Холин — практичность, ясность ума, рассудительность, обстоятельность — во всём, что он делал, что говорил, даже в том, о чём он молчал.
Холин с виду — римский сенатор. Бритое, удлинённое лицо, короткая стрижка, выразительная седина.
Холин — сама независимость: как хочу я, так и живу, я вас теперь не трогаю — и вы меня лучше не трогайте, я к вам ни с чем не лезу — и вы ко мне вовсе не лезьте.
Холин — острое лезвие, зажатое крепко в руке, протянутой для приветствия.
Но Холин — ещё и гостинец, протянутый в этой же самой, уже раскрытой, широкой ладонью кверху, руке.
Загадочный человек. Многими — так и не понятый. Таинственный. В окружении сплетен и вечных баек.
Из окружения этого выходил он — во всеоружии, то есть был он вооружён, до зубов, — своими стихами. А позже — и прозой своей.
Его уважали. Побаивались. Не любили — так откровенно. Любили — так убеждённо. Выделяли — везде и всегда.
Никому он себя не навязывал. Был — собою. И это — главное. Это было мне в нём — интересным. Привлекало. Давало повод, не единожды, для размышлений.
Мы общались довольно тесно, пусть не так, день за днём, год за годом, в лабиринтах бесчасья, часто, как с Сапгиром, но всё же частенько.
Доброе наше знакомство с Холиным длилось тоже тридцать пять долгих лет, как и с Генрихом.
Одновременно почти, в шестьдесят четвёртом году, с ними обоими я, тогда молодой, познакомился.
Одновременно почти, вначале, первым, в июне девяносто девятого, Холин, а потом, через несколько месяцев, осенью, вслед за другом своим, и Сапгир, они умерли.
Оба связаны были учёбой у старика Кропивницкого. Были тандемом этаким, дружеским, да и творческим.

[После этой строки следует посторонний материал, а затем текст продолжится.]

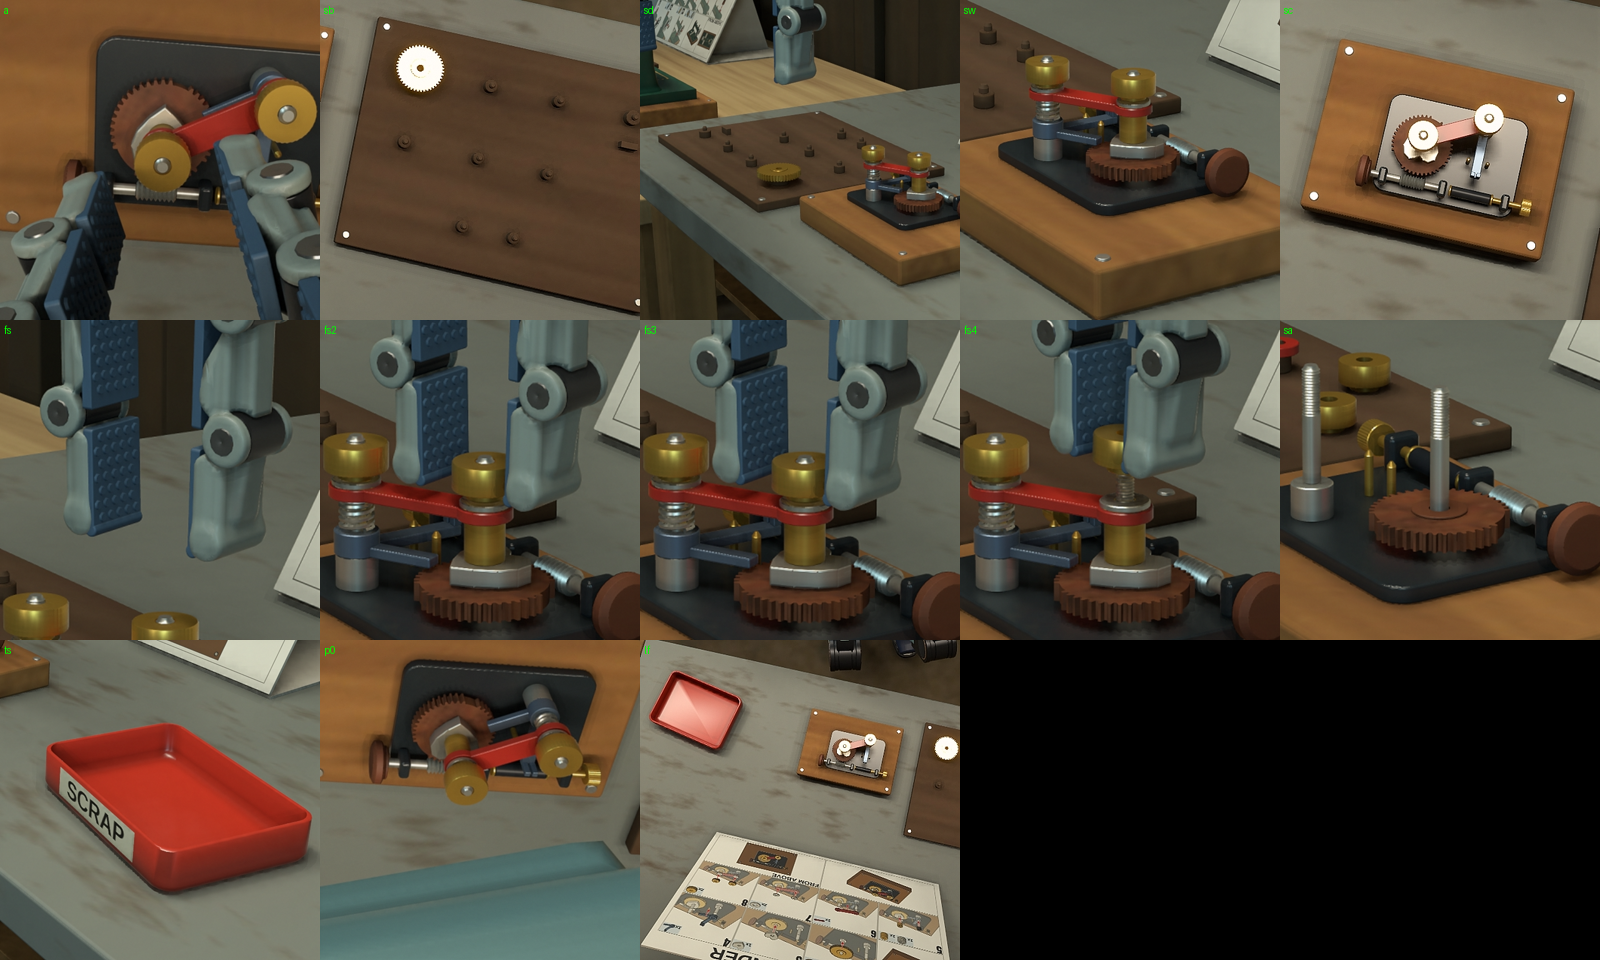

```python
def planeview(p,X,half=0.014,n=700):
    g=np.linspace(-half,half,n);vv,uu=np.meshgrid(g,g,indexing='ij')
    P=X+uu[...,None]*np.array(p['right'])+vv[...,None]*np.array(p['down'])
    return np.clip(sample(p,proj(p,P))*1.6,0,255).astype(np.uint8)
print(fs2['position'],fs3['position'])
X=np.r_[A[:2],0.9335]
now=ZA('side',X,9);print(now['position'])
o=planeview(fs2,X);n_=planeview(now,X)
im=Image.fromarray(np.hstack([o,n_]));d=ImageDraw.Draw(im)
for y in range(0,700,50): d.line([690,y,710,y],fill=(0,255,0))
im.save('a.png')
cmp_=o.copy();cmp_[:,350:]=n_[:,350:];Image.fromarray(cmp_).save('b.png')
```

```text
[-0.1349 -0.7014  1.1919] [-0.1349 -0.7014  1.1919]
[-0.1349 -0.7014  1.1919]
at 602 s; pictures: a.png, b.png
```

Если кто-то встарь говорил: Холин, то вскоре он же говорил непременно: Сапгир. Если звучало: Сапгир, то далее было: Холин.

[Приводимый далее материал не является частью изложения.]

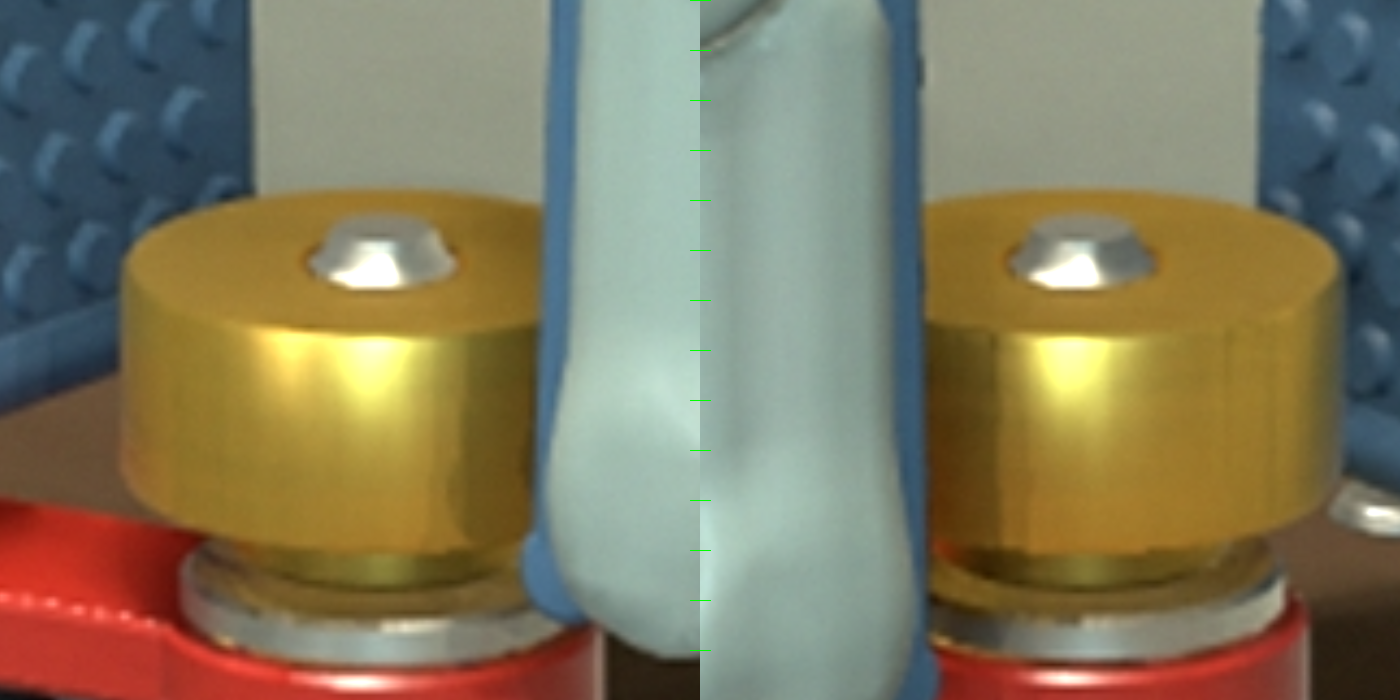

Были они, по всем, как говорится, статьям, не похожими друг на друга, но всё-таки соединёнными общей судьбою, наверное, чем-то свыше, той силой, которая выбирает пути людские, избирает из общей массы людской, временами, лишь некоторых и сталкивает их вдруг, сознательно их сближает, одаривает их дружбой, общими интересами, оставляя при этом их личностями полностью самостоятельными, по причине их проживания в России — поэтами русскими, по причине их принадлежности к авангарду — в достаточной степени интернациональными, так я считаю, ведь авангард иногда стирает черты национальные, творчеству придавая некую странную планетарность, что ли, приемлемость, в разных странах подлунного мира, — были оба они людьми, о которых можно сказать куда ёмче и проще, по-русски, по-простому: кремень и кресало. Они высекали — огонь. В их, конкретном, случае — творческий.

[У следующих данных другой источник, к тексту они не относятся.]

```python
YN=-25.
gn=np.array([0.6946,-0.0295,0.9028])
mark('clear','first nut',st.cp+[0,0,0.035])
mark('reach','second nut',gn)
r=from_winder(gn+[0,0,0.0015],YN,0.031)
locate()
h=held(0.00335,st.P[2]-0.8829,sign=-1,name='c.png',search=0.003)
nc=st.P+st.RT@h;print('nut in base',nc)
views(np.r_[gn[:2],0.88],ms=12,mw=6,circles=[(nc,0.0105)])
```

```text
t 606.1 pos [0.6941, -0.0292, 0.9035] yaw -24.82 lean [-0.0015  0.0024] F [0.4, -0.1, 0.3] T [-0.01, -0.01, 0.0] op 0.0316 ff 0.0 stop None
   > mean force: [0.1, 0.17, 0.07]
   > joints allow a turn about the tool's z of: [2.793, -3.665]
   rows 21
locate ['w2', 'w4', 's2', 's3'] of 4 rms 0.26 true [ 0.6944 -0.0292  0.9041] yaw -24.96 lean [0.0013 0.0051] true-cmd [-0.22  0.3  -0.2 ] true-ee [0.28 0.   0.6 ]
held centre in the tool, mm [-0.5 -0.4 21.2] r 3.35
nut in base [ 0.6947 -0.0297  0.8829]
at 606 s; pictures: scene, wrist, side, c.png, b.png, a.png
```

Холин ко мне был внимателен, ещё со смогистских времён и до последних своих лет, когда изредка с ним виделись мы в ПЕН-клубе, иногда на общем собрании, иногда на предновогоднем вечере, мероприятиях не больно-то интересных и, в общем, невразумительных.
Он и в старости, надо заметить, держался всегда молодцом.
А в шестидесятых годах, ещё до своих пятидесяти, когда мы общались с ним в гуще событий, чтений, посиделок во всяких салонах, хождений по мастерским, встреч почти деловых и приятельских, был он в полной силе своей, был вполне на месте в столице, — и только молва разносила: «а знаете, Холин сказал», — «а слышали, Холин опять написал такое что просто…» И вмиг — ветерок с говорком кулуарным, непредсказуемым, со смешком, с хохотком, с юморком, с посошком скороспелого слуха полетел по Москве: шу-шу-шу! — с любопытством, с живым интересом, — поскорее узнать бы, когда и где он читать вознамерится свою новую, клёвую вещь!
- Как, вы не знаете Холина?
Да, вы его не знаете. Всех он ещё удивит!.. И — удивлял. Озадачивал. Огорашивал даже, бывало. Давал по башке. Мозги встряхивал. Поражал. Холин — чуть ли не монстр? Да что вы?! Холин — мэтр? Постарайтесь сами разобраться. На то он и Холин, чтоб о нём вспоминать иногда. Слышу голос его негромкий. Пусть расслышат его потомки. Озадачатся? Удивятся? Разберутся? Не без труда.